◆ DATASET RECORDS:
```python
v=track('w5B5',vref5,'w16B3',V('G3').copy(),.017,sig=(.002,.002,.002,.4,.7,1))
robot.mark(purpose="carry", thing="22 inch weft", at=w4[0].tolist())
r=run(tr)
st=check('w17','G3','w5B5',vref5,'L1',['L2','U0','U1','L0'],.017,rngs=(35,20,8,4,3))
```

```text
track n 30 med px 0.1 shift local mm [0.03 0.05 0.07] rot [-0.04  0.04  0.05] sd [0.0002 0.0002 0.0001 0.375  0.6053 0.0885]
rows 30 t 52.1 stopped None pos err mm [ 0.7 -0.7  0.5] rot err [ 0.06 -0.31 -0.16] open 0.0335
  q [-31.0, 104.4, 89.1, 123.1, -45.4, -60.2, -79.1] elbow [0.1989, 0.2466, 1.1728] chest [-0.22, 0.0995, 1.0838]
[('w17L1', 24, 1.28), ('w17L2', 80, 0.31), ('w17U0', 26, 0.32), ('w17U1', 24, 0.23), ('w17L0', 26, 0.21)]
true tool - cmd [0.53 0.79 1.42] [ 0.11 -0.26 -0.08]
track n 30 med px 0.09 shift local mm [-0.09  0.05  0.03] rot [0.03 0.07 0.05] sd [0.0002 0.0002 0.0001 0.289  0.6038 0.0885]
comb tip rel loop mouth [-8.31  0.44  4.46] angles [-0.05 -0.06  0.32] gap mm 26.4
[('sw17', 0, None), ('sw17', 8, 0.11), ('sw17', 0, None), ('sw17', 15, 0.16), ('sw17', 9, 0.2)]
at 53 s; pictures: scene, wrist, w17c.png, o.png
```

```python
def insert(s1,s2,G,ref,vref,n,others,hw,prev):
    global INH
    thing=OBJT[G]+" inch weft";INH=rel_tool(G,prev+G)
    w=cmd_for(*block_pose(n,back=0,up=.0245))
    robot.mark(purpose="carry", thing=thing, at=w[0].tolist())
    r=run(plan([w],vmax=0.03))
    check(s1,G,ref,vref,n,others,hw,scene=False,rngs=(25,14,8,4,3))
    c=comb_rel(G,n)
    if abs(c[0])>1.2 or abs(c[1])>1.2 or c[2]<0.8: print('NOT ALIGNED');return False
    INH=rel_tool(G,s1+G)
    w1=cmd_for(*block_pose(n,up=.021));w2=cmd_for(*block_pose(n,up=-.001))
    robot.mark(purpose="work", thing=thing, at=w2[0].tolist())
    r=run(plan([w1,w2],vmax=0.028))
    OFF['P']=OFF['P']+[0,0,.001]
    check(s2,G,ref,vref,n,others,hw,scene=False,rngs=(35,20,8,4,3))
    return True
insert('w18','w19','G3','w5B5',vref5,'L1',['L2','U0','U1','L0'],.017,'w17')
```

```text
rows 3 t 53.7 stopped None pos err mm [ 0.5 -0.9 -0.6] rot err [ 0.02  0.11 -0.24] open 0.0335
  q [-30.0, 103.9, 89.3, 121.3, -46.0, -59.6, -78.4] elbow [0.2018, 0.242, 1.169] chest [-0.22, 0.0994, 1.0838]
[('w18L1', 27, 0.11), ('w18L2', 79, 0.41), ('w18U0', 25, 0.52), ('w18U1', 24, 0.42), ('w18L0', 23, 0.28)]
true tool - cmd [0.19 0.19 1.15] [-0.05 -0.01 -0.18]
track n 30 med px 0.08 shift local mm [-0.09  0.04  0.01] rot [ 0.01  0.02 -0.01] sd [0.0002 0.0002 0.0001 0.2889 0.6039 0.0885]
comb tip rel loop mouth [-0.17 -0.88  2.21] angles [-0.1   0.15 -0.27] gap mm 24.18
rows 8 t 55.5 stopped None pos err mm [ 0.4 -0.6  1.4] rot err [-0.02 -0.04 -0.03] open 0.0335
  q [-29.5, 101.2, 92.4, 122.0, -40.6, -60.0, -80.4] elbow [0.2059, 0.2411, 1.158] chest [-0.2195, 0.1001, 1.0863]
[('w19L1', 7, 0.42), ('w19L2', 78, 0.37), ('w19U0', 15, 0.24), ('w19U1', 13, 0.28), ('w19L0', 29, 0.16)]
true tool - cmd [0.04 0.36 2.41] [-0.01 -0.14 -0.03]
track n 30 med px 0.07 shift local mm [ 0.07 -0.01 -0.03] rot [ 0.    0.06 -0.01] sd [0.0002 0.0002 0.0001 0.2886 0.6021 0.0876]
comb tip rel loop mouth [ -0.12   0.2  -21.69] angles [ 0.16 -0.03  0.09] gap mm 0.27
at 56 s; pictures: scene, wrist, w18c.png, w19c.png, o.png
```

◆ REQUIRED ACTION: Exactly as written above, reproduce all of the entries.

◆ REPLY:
```python
v=track('w5B5',vref5,'w16B3',V('G3').copy(),.017,sig=(.002,.002,.002,.4,.7,1))
robot.mark(purpose="carry", thing="22 inch weft", at=w4[0].tolist())
r=run(tr)
st=check('w17','G3','w5B5',vref5,'L1',['L2','U0','U1','L0'],.017,rngs=(35,20,8,4,3))
```

```text
track n 30 med px 0.1 shift local mm [0.03 0.05 0.07] rot [-0.04  0.04  0.05] sd [0.0002 0.0002 0.0001 0.375  0.6053 0.0885]
rows 30 t 52.1 stopped None pos err mm [ 0.7 -0.7  0.5] rot err [ 0.06 -0.31 -0.16] open 0.0335
  q [-31.0, 104.4, 89.1, 123.1, -45.4, -60.2, -79.1] elbow [0.1989, 0.2466, 1.1728] chest [-0.22, 0.0995, 1.0838]
[('w17L1', 24, 1.28), ('w17L2', 80, 0.31), ('w17U0', 26, 0.32), ('w17U1', 24, 0.23), ('w17L0', 26, 0.21)]
true tool - cmd [0.53 0.79 1.42] [ 0.11 -0.26 -0.08]
track n 30 med px 0.09 shift local mm [-0.09  0.05  0.03] rot [0.03 0.07 0.05] sd [0.0002 0.0002 0.0001 0.289  0.6038 0.0885]
comb tip rel loop mouth [-8.31  0.44  4.46] angles [-0.05 -0.06  0.32] gap mm 26.4
[('sw17', 0, None), ('sw17', 8, 0.11), ('sw17', 0, None), ('sw17', 15, 0.16), ('sw17', 9, 0.2)]
at 53 s; pictures: scene, wrist, w17c.png, o.png
```

```python
def insert(s1,s2,G,ref,vref,n,others,hw,prev):
    global INH
    thing=OBJT[G]+" inch weft";INH=rel_tool(G,prev+G)
    w=cmd_for(*block_pose(n,back=0,up=.0245))
    robot.mark(purpose="carry", thing=thing, at=w[0].tolist())
    r=run(plan([w],vmax=0.03))
    check(s1,G,ref,vref,n,others,hw,scene=False,rngs=(25,14,8,4,3))
    c=comb_rel(G,n)
    if abs(c[0])>1.2 or abs(c[1])>1.2 or c[2]<0.8: print('NOT ALIGNED');return False
    INH=rel_tool(G,s1+G)
    w1=cmd_for(*block_pose(n,up=.021));w2=cmd_for(*block_pose(n,up=-.001))
    robot.mark(purpose="work", thing=thing, at=w2[0].tolist())
    r=run(plan([w1,w2],vmax=0.028))
    OFF['P']=OFF['P']+[0,0,.001]
    check(s2,G,ref,vref,n,others,hw,scene=False,rngs=(35,20,8,4,3))
    return True
insert('w18','w19','G3','w5B5',vref5,'L1',['L2','U0','U1','L0'],.017,'w17')
```

```text
rows 3 t 53.7 stopped None pos err mm [ 0.5 -0.9 -0.6] rot err [ 0.02  0.11 -0.24] open 0.0335
  q [-30.0, 103.9, 89.3, 121.3, -46.0, -59.6, -78.4] elbow [0.2018, 0.242, 1.169] chest [-0.22, 0.0994, 1.0838]
[('w18L1', 27, 0.11), ('w18L2', 79, 0.41), ('w18U0', 25, 0.52), ('w18U1', 24, 0.42), ('w18L0', 23, 0.28)]
true tool - cmd [0.19 0.19 1.15] [-0.05 -0.01 -0.18]
track n 30 med px 0.08 shift local mm [-0.09  0.04  0.01] rot [ 0.01  0.02 -0.01] sd [0.0002 0.0002 0.0001 0.2889 0.6039 0.0885]
comb tip rel loop mouth [-0.17 -0.88  2.21] angles [-0.1   0.15 -0.27] gap mm 24.18
rows 8 t 55.5 stopped None pos err mm [ 0.4 -0.6  1.4] rot err [-0.02 -0.04 -0.03] open 0.0335
  q [-29.5, 101.2, 92.4, 122.0, -40.6, -60.0, -80.4] elbow [0.2059, 0.2411, 1.158] chest [-0.2195, 0.1001, 1.0863]
[('w19L1', 7, 0.42), ('w19L2', 78, 0.37), ('w19U0', 15, 0.24), ('w19U1', 13, 0.28), ('w19L0', 29, 0.16)]
true tool - cmd [0.04 0.36 2.41] [-0.01 -0.14 -0.03]
track n 30 med px 0.07 shift local mm [ 0.07 -0.01 -0.03] rot [ 0.    0.06 -0.01] sd [0.0002 0.0002 0.0001 0.2886 0.6021 0.0876]
comb tip rel loop mouth [ -0.12   0.2  -21.69] angles [ 0.16 -0.03  0.09] gap mm 0.27
at 56 s; pictures: scene, wrist, w18c.png, w19c.png, o.png
```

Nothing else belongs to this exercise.